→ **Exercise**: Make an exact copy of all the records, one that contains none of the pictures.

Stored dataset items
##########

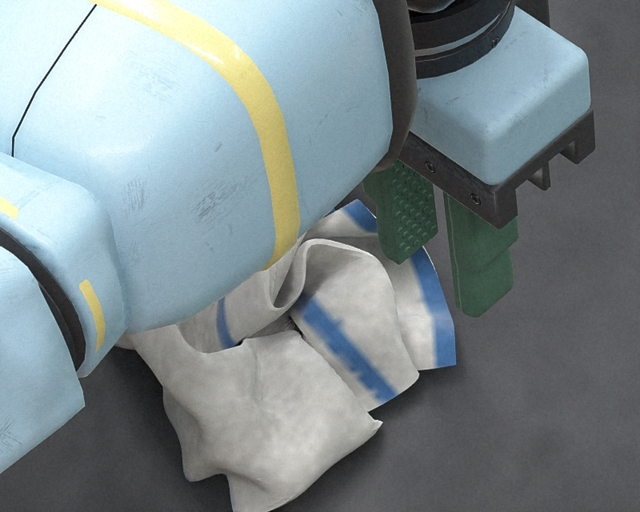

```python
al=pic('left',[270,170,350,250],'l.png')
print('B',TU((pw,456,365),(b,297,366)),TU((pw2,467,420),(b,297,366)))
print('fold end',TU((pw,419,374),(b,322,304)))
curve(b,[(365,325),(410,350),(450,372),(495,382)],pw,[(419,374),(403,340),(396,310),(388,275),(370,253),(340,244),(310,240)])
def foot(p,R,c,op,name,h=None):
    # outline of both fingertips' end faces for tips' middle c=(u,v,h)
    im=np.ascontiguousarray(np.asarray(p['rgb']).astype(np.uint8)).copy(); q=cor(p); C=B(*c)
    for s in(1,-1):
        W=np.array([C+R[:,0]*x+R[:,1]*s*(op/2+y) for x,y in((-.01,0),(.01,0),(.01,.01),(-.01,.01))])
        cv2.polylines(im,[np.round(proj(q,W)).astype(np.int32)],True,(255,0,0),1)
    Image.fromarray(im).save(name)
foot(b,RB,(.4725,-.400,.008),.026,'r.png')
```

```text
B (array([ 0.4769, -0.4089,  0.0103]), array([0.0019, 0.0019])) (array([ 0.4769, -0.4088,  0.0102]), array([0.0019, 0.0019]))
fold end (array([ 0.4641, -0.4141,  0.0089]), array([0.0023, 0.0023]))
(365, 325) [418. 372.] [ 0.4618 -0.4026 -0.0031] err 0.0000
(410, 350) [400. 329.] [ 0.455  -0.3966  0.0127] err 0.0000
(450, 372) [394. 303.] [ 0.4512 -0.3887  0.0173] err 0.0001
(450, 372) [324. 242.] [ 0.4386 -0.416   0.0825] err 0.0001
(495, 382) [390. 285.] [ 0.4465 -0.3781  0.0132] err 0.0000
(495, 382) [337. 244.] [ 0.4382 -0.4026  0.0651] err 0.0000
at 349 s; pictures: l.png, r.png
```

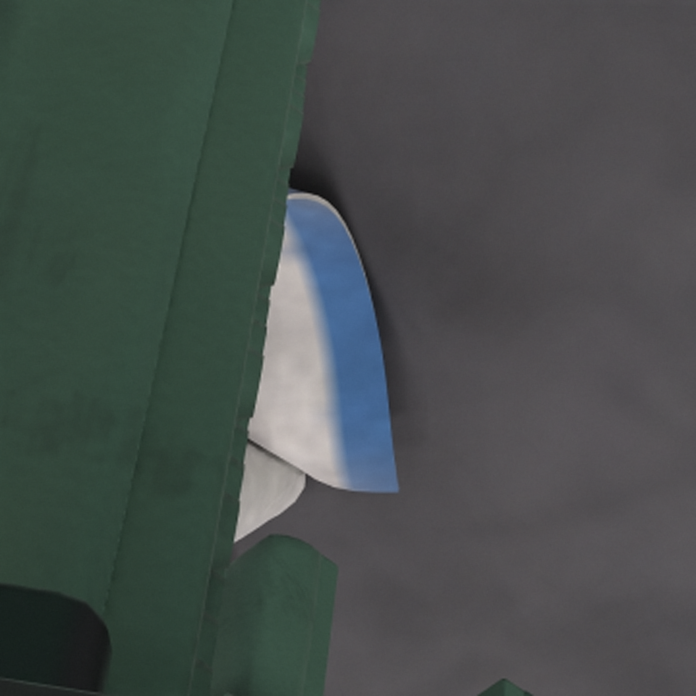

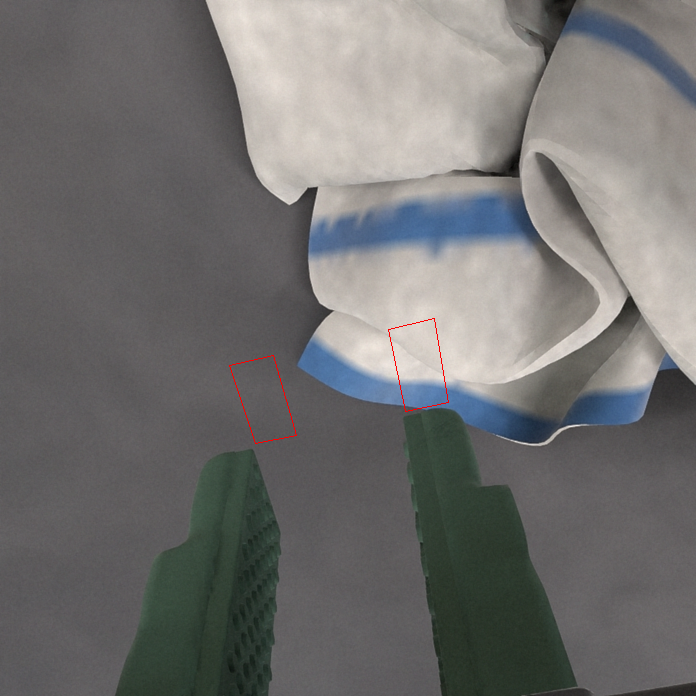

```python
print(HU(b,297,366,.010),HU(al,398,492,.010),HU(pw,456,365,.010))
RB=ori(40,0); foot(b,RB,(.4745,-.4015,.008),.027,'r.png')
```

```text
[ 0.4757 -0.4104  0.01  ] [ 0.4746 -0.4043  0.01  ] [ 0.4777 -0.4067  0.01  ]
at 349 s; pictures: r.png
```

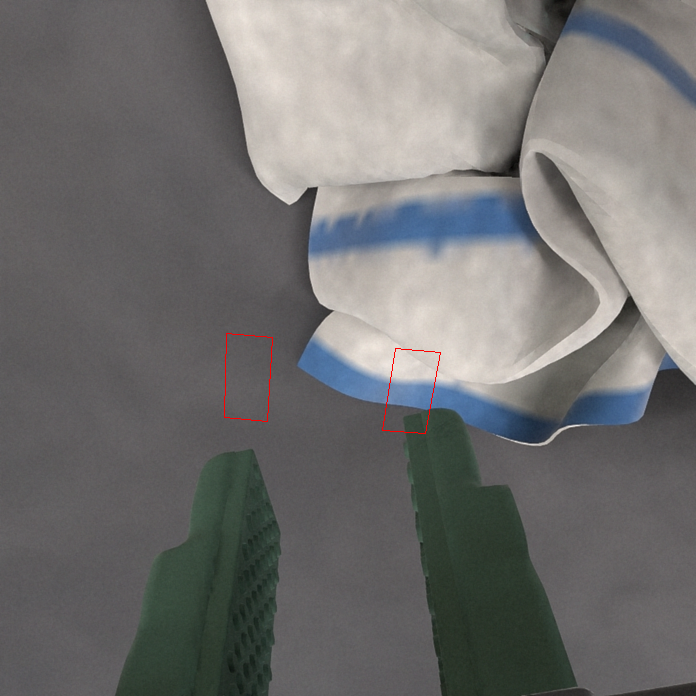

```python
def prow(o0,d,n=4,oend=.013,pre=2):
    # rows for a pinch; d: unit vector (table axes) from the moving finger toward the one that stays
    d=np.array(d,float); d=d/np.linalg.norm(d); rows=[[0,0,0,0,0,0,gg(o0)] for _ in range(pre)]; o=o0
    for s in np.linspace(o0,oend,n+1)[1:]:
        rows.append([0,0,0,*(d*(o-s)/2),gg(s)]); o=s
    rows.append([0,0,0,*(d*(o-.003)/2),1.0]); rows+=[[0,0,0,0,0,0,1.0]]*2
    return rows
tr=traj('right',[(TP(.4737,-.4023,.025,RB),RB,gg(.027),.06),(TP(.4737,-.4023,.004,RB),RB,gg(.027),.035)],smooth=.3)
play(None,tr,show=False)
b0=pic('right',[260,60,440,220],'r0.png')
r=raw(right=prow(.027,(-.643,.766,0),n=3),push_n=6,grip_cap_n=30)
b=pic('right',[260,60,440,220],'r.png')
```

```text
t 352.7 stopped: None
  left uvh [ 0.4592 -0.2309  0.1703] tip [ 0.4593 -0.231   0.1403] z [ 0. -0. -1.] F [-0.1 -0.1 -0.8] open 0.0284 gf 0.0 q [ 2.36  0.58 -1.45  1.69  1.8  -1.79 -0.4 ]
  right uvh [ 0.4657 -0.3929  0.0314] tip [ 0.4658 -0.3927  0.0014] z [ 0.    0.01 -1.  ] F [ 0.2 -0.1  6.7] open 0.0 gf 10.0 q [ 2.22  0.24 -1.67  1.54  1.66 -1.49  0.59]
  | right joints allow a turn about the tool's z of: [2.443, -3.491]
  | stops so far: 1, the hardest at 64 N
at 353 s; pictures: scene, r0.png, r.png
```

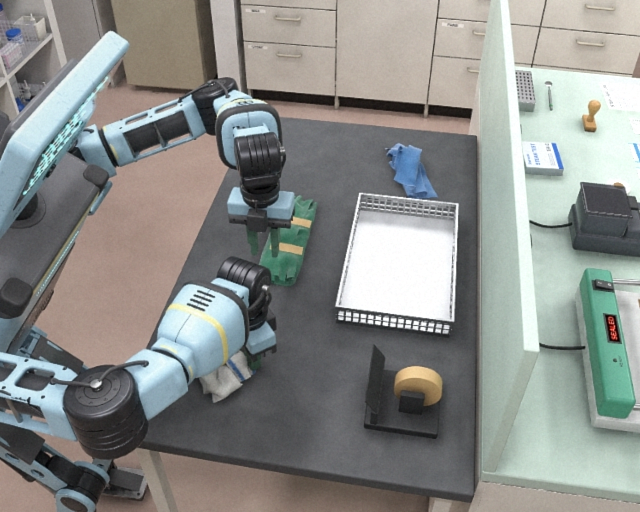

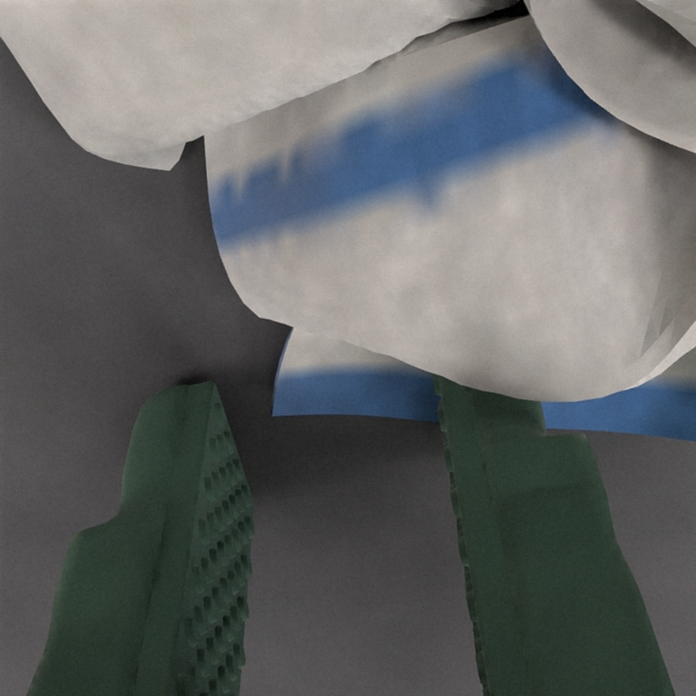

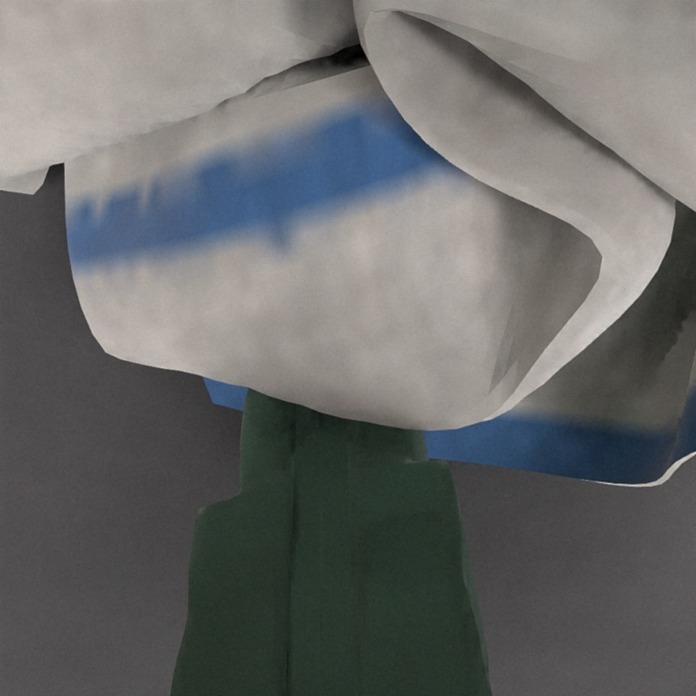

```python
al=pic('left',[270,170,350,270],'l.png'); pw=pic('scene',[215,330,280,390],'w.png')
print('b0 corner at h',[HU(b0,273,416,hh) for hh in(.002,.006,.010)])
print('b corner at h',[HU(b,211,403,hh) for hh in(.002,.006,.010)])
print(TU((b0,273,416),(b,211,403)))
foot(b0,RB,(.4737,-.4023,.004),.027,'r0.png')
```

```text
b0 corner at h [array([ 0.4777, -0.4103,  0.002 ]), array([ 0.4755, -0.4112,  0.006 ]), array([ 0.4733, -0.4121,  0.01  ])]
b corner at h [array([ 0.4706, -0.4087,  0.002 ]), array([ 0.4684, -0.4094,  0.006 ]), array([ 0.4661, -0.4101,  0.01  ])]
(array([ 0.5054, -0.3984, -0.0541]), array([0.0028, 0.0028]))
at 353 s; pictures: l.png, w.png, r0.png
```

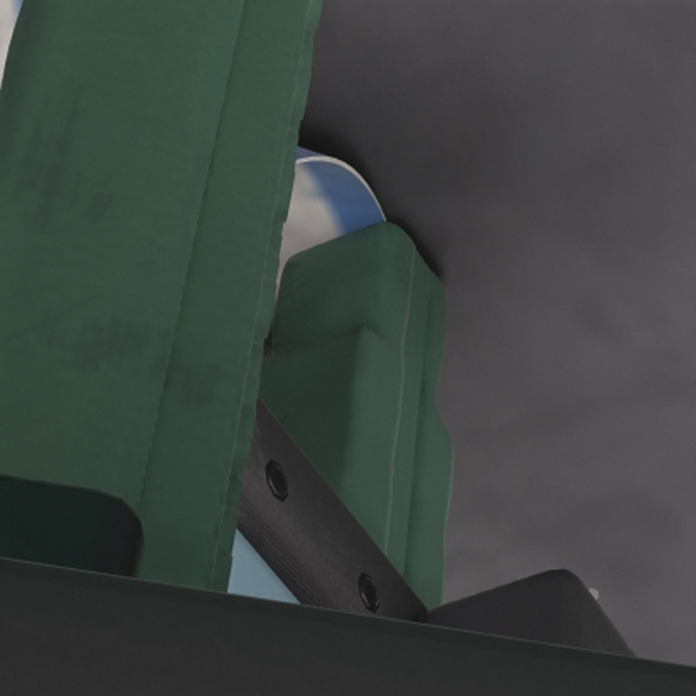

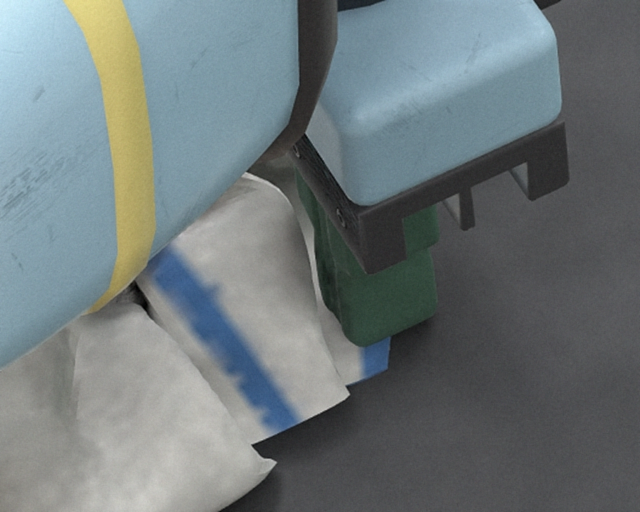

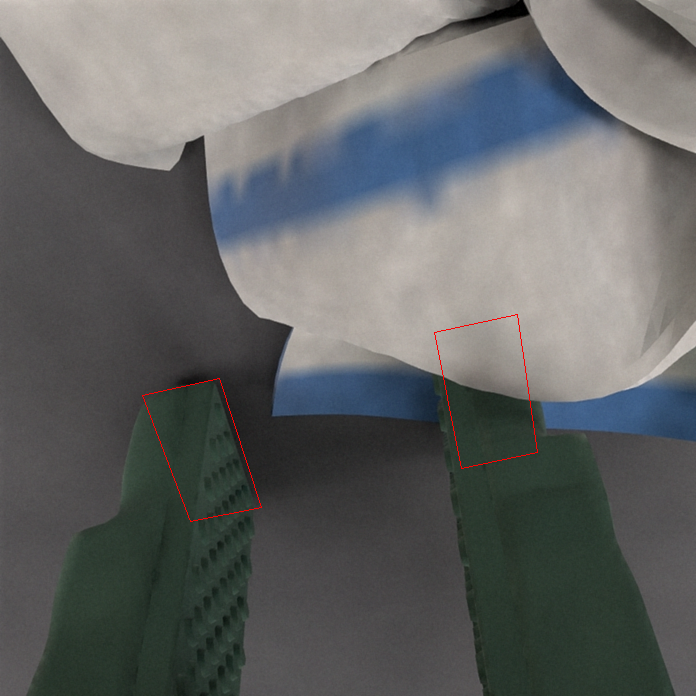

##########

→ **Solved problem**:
```python
al=pic('left',[270,170,350,250],'l.png')
print('B',TU((pw,456,365),(b,297,366)),TU((pw2,467,420),(b,297,366)))
print('fold end',TU((pw,419,374),(b,322,304)))
curve(b,[(365,325),(410,350),(450,372),(495,382)],pw,[(419,374),(403,340),(396,310),(388,275),(370,253),(340,244),(310,240)])
def foot(p,R,c,op,name,h=None):
    # outline of both fingertips' end faces for tips' middle c=(u,v,h)
    im=np.ascontiguousarray(np.asarray(p['rgb']).astype(np.uint8)).copy(); q=cor(p); C=B(*c)
    for s in(1,-1):
        W=np.array([C+R[:,0]*x+R[:,1]*s*(op/2+y) for x,y in((-.01,0),(.01,0),(.01,.01),(-.01,.01))])
        cv2.polylines(im,[np.round(proj(q,W)).astype(np.int32)],True,(255,0,0),1)
    Image.fromarray(im).save(name)
foot(b,RB,(.4725,-.400,.008),.026,'r.png')
```

```text
B (array([ 0.4769, -0.4089,  0.0103]), array([0.0019, 0.0019])) (array([ 0.4769, -0.4088,  0.0102]), array([0.0019, 0.0019]))
fold end (array([ 0.4641, -0.4141,  0.0089]), array([0.0023, 0.0023]))
(365, 325) [418. 372.] [ 0.4618 -0.4026 -0.0031] err 0.0000
(410, 350) [400. 329.] [ 0.455  -0.3966  0.0127] err 0.0000
(450, 372) [394. 303.] [ 0.4512 -0.3887  0.0173] err 0.0001
(450, 372) [324. 242.] [ 0.4386 -0.416   0.0825] err 0.0001
(495, 382) [390. 285.] [ 0.4465 -0.3781  0.0132] err 0.0000
(495, 382) [337. 244.] [ 0.4382 -0.4026  0.0651] err 0.0000
at 349 s; pictures: l.png, r.png
```



```python
print(HU(b,297,366,.010),HU(al,398,492,.010),HU(pw,456,365,.010))
RB=ori(40,0); foot(b,RB,(.4745,-.4015,.008),.027,'r.png')
```

```text
[ 0.4757 -0.4104  0.01  ] [ 0.4746 -0.4043  0.01  ] [ 0.4777 -0.4067  0.01  ]
at 349 s; pictures: r.png
```


```python
def prow(o0,d,n=4,oend=.013,pre=2):
    # rows for a pinch; d: unit vector (table axes) from the moving finger toward the one that stays
    d=np.array(d,float); d=d/np.linalg.norm(d); rows=[[0,0,0,0,0,0,gg(o0)] for _ in range(pre)]; o=o0
    for s in np.linspace(o0,oend,n+1)[1:]:
        rows.append([0,0,0,*(d*(o-s)/2),gg(s)]); o=s
    rows.append([0,0,0,*(d*(o-.003)/2),1.0]); rows+=[[0,0,0,0,0,0,1.0]]*2
    return rows
tr=traj('right',[(TP(.4737,-.4023,.025,RB),RB,gg(.027),.06),(TP(.4737,-.4023,.004,RB),RB,gg(.027),.035)],smooth=.3)
play(None,tr,show=False)
b0=pic('right',[260,60,440,220],'r0.png')
r=raw(right=prow(.027,(-.643,.766,0),n=3),push_n=6,grip_cap_n=30)
b=pic('right',[260,60,440,220],'r.png')
```

```text
t 352.7 stopped: None
  left uvh [ 0.4592 -0.2309  0.1703] tip [ 0.4593 -0.231   0.1403] z [ 0. -0. -1.] F [-0.1 -0.1 -0.8] open 0.0284 gf 0.0 q [ 2.36  0.58 -1.45  1.69  1.8  -1.79 -0.4 ]
  right uvh [ 0.4657 -0.3929  0.0314] tip [ 0.4658 -0.3927  0.0014] z [ 0.    0.01 -1.  ] F [ 0.2 -0.1  6.7] open 0.0 gf 10.0 q [ 2.22  0.24 -1.67  1.54  1.66 -1.49  0.59]
  | right joints allow a turn about the tool's z of: [2.443, -3.491]
  | stops so far: 1, the hardest at 64 N
at 353 s; pictures: scene, r0.png, r.png
```




```python
al=pic('left',[270,170,350,270],'l.png'); pw=pic('scene',[215,330,280,390],'w.png')
print('b0 corner at h',[HU(b0,273,416,hh) for hh in(.002,.006,.010)])
print('b corner at h',[HU(b,211,403,hh) for hh in(.002,.006,.010)])
print(TU((b0,273,416),(b,211,403)))
foot(b0,RB,(.4737,-.4023,.004),.027,'r0.png')
```

```text
b0 corner at h [array([ 0.4777, -0.4103,  0.002 ]), array([ 0.4755, -0.4112,  0.006 ]), array([ 0.4733, -0.4121,  0.01  ])]
b corner at h [array([ 0.4706, -0.4087,  0.002 ]), array([ 0.4684, -0.4094,  0.006 ]), array([ 0.4661, -0.4101,  0.01  ])]
(array([ 0.5054, -0.3984, -0.0541]), array([0.0028, 0.0028]))
at 353 s; pictures: l.png, w.png, r0.png
```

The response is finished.